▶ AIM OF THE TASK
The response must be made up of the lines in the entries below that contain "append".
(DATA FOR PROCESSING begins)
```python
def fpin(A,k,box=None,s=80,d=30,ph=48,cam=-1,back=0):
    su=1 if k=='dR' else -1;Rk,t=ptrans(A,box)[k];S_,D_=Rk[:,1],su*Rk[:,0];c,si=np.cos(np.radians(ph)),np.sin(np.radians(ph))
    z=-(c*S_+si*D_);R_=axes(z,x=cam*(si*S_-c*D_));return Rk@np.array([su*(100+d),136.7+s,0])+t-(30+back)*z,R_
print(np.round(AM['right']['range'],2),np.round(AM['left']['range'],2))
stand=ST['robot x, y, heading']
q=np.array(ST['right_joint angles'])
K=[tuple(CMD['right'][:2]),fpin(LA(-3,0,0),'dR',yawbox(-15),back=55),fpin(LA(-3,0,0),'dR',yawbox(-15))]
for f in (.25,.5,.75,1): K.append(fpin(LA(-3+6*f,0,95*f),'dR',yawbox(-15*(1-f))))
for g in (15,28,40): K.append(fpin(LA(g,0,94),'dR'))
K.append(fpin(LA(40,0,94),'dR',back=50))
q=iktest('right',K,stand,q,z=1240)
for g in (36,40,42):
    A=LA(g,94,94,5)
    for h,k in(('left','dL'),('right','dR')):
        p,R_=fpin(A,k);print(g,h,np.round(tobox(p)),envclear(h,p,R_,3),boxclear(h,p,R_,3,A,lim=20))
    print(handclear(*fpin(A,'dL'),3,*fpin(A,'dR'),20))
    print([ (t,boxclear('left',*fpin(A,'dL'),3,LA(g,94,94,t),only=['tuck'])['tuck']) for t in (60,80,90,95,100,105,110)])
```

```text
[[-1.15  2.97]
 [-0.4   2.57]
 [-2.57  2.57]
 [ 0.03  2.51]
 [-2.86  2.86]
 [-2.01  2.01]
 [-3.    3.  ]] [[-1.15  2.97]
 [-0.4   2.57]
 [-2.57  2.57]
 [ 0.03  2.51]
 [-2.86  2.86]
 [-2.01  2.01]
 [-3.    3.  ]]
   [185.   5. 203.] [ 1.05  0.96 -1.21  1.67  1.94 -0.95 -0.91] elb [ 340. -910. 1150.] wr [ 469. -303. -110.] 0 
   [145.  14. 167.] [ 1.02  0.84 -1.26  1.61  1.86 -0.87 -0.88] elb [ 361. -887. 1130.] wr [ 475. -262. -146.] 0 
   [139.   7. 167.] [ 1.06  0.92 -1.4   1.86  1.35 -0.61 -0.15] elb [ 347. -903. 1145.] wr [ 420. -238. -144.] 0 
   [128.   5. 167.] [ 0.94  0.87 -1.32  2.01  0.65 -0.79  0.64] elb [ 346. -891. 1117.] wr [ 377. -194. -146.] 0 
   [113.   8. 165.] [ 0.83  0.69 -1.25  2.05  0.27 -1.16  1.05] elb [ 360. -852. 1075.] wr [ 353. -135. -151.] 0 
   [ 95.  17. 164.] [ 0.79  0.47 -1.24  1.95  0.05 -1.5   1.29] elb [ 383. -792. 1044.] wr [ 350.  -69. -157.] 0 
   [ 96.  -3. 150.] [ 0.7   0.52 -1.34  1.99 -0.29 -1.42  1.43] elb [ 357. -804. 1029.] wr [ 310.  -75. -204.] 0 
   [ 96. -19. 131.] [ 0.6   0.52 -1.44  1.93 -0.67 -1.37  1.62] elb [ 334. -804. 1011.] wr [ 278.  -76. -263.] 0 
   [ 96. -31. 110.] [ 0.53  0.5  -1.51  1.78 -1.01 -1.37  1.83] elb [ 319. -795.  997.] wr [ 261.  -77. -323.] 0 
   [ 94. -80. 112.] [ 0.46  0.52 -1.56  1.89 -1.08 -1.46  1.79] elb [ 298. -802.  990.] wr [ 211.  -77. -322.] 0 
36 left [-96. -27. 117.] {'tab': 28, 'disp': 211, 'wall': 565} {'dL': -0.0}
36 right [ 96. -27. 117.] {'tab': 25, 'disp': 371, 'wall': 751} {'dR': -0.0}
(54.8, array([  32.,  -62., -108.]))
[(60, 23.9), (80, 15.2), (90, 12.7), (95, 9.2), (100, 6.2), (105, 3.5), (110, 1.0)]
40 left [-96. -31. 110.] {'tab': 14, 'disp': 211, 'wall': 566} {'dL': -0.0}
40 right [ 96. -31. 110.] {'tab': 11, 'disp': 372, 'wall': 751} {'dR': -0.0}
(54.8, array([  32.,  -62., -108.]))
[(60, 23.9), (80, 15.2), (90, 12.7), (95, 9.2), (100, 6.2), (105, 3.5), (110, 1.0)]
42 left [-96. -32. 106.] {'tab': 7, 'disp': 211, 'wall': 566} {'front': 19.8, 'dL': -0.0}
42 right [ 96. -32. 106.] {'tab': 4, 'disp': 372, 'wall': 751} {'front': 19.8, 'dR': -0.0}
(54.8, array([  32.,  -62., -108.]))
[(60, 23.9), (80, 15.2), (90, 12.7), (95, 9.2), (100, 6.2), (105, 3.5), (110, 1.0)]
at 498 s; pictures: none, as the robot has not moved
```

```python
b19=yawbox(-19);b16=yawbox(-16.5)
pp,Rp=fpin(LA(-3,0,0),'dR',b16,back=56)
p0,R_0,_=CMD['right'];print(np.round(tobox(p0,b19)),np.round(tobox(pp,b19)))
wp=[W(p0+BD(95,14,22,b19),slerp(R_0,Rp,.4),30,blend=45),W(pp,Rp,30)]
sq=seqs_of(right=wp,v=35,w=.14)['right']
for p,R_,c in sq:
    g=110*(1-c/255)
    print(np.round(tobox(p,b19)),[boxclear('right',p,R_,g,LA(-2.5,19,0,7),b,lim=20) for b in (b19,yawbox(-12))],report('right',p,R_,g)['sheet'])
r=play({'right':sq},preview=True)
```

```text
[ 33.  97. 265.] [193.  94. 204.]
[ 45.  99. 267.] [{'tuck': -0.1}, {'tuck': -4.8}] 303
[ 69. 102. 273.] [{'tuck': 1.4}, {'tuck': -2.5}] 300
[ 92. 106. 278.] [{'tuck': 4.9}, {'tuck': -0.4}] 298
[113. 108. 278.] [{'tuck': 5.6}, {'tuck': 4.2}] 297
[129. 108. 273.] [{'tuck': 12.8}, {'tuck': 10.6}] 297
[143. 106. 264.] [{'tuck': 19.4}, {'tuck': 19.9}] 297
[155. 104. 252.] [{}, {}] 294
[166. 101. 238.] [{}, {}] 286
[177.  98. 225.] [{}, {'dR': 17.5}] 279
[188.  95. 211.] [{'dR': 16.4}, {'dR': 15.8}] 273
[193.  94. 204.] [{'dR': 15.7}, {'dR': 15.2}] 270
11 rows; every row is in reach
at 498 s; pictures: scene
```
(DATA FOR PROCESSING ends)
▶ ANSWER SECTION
for f in (.25,.5,.75,1): K.append(fpin(LA(-3+6*f,0,95*f),'dR',yawbox(-15*(1-f))))
for g in (15,28,40): K.append(fpin(LA(g,0,94),'dR'))
K.append(fpin(LA(40,0,94),'dR',back=50))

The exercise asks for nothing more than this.